The writer who allows himself to become infected by the competitive spirit proper to the production of material goods so that, instead of trying to write his book, he tries to write one which is better than somebody else’s book is in danger of trying to write the absolute masterpiece which will eliminate all competition once and for all and, since this task is totally unreal, his creative powers cannot relate to it, and the result is sterility.
(Auden, ‘Red Ribbon on a White Horse’)
Let’s not kid ourselves.
It is a competition.
It is a sport.
One does measure oneself by the usual standards of success.
When writing about any great writer – or indeed about anyone who has achieved great things – one can’t help but compare oneself.
*
(Throughout his life, Philip Larkin often measured himself against Auden. Auden, for him, was the Truly Great Man: Philip Larkin loved Auden.
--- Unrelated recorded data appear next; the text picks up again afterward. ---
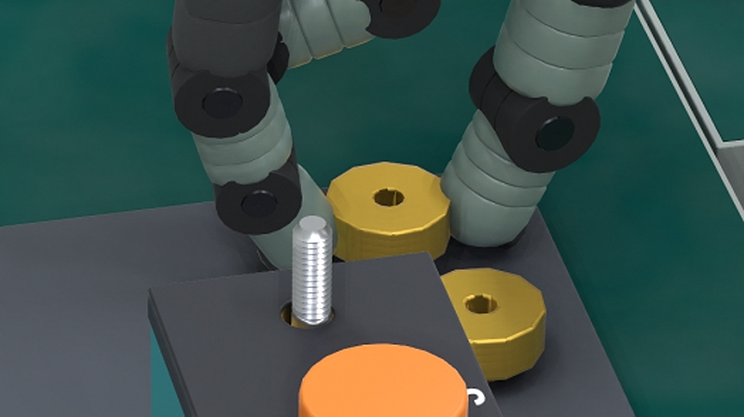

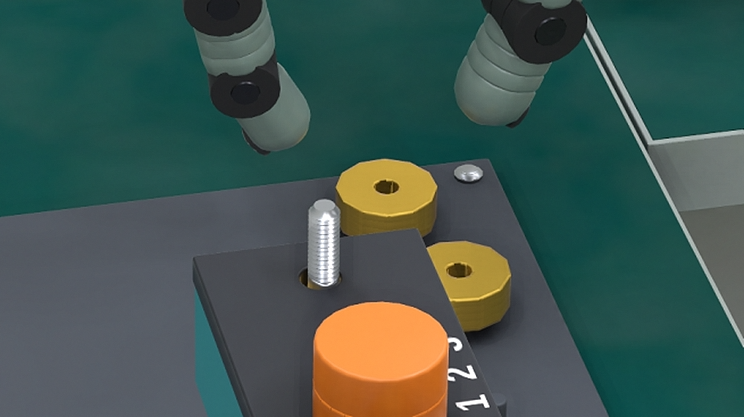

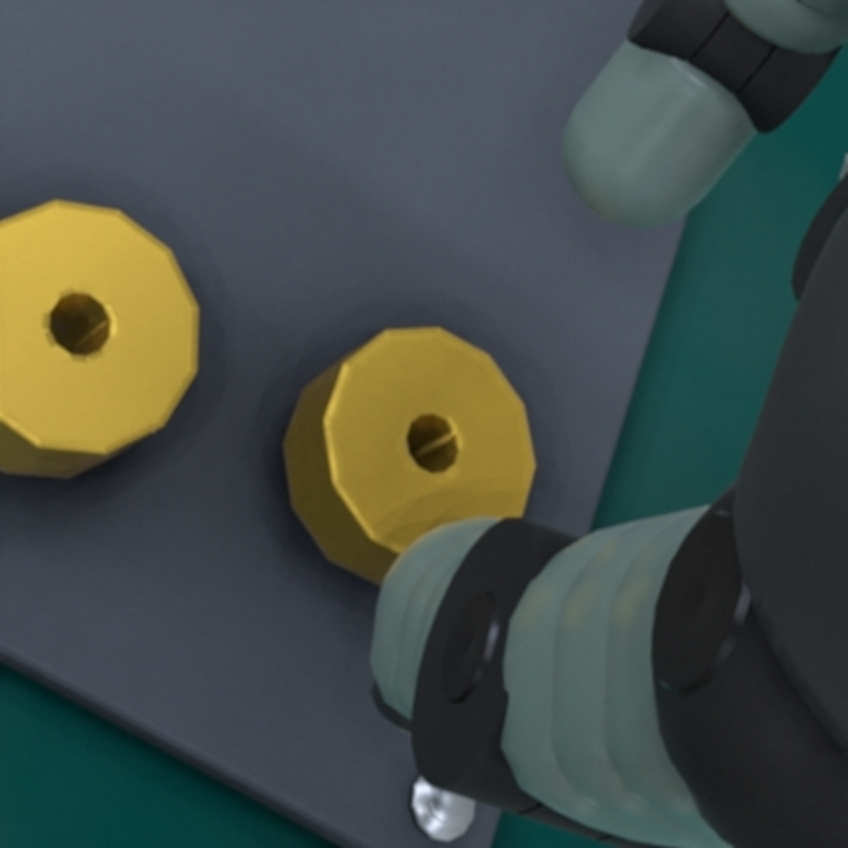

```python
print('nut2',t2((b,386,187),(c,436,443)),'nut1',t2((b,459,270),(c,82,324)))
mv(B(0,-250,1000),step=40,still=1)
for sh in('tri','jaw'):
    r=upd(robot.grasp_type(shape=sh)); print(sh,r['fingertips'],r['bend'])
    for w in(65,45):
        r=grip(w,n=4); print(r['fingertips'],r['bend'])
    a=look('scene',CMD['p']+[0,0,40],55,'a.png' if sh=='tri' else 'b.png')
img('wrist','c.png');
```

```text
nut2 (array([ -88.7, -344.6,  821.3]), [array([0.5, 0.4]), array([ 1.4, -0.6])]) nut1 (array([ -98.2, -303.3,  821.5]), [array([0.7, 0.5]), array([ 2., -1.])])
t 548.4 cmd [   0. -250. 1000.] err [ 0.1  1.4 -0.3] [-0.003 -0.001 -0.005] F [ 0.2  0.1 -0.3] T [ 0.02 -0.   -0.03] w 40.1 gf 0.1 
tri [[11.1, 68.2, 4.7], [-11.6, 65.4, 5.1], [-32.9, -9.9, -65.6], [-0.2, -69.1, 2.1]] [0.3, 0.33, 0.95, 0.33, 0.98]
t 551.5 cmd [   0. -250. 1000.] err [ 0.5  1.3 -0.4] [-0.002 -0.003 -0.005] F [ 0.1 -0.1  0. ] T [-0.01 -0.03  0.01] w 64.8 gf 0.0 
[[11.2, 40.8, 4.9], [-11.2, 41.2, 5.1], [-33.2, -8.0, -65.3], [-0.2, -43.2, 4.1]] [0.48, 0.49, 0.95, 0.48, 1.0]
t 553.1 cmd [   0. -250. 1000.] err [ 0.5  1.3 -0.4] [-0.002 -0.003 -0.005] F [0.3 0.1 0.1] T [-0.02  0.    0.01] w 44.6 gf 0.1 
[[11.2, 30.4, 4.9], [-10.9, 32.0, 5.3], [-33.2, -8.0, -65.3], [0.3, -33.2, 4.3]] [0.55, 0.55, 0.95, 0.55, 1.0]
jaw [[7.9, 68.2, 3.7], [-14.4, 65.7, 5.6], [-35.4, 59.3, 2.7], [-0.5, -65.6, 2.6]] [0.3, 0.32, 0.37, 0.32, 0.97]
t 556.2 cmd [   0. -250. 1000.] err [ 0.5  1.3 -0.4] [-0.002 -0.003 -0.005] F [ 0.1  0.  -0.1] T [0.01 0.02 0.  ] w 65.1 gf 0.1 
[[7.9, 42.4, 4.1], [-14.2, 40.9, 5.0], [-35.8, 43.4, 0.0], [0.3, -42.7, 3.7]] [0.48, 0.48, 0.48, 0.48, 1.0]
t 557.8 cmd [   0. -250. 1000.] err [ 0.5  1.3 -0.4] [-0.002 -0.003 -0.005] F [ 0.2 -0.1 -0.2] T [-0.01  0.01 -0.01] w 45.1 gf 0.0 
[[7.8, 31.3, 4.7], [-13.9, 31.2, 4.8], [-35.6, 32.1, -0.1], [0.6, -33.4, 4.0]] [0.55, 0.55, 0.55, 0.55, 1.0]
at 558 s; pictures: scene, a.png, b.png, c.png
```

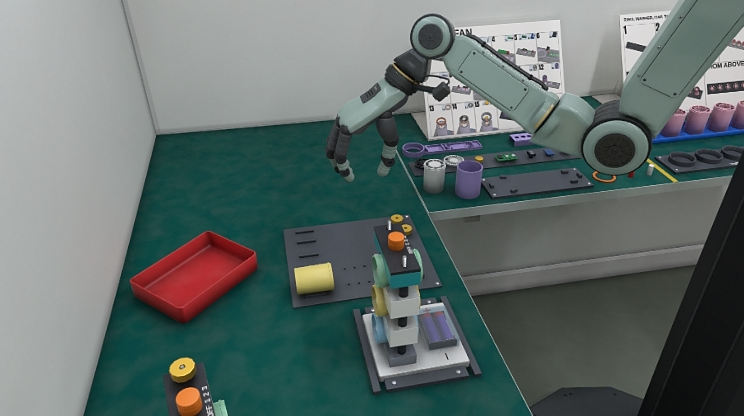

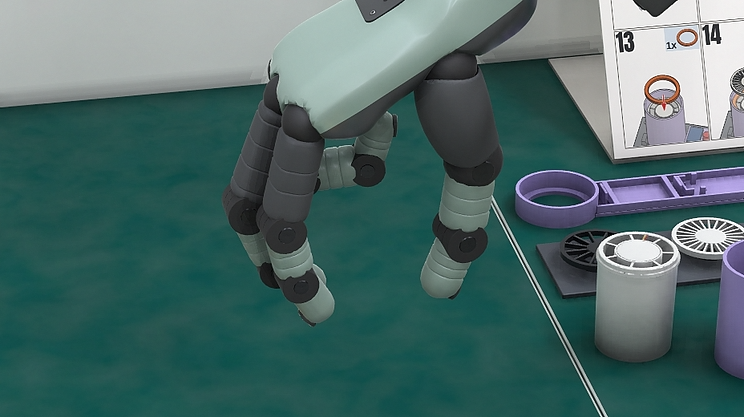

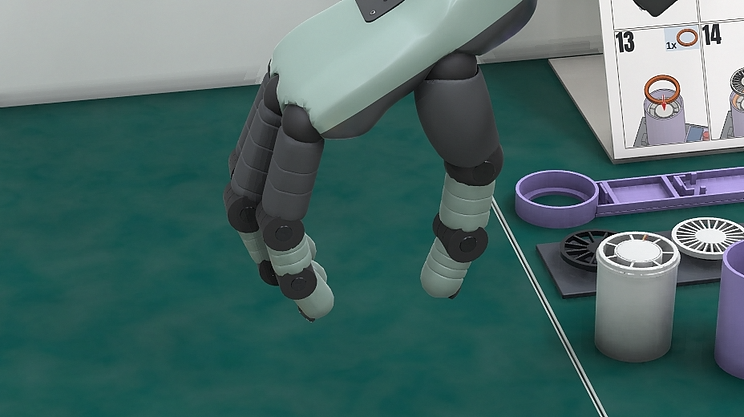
When he bought a car in 1984, for example, an Audi, he said he liked the name ‘because it reminds me of Auden’. In a letter to a friend in 1959, extolling the virtues of Auden’s poem ‘Night Mail’, he wrote in horrible realisation, ‘HE’D BE ABOUT SEVEN YEARS YOUNGER THAN ME,’ but then quickly added, ‘I reckon he’d shot his bolt by the age of 33, actually.’ Again, when Larkin was awarded the Queen’s Medal for Poetry in 1965, he told an interviewer, ‘Take this Queen’s Medal. I’m 42, but he got it for “Look, Stranger!” when he was 30. Mind you, I feel he was played out as a poet after 1940.’ This scuttering between despair and disdain is typical of Larkin in general but it is also typical of his attitude towards Auden in particular. He prefaced a home-made booklet of poems in 1941 with the gulping confession ‘I think that almost any single line by Auden would be worth more than the whole lot put together.’ When, in 1972, Auden’s bibliographer Barry Bloomfield asked Larkin if he might be his next subject, Larkin expressed both delight and dismay: Bloomfield ‘has switched to me now Auden’s gone’, he told his friend Anthony Thwaite; ‘I am not much more than a five-finger exercise after Auden,’ he apologised to Bloomfield.)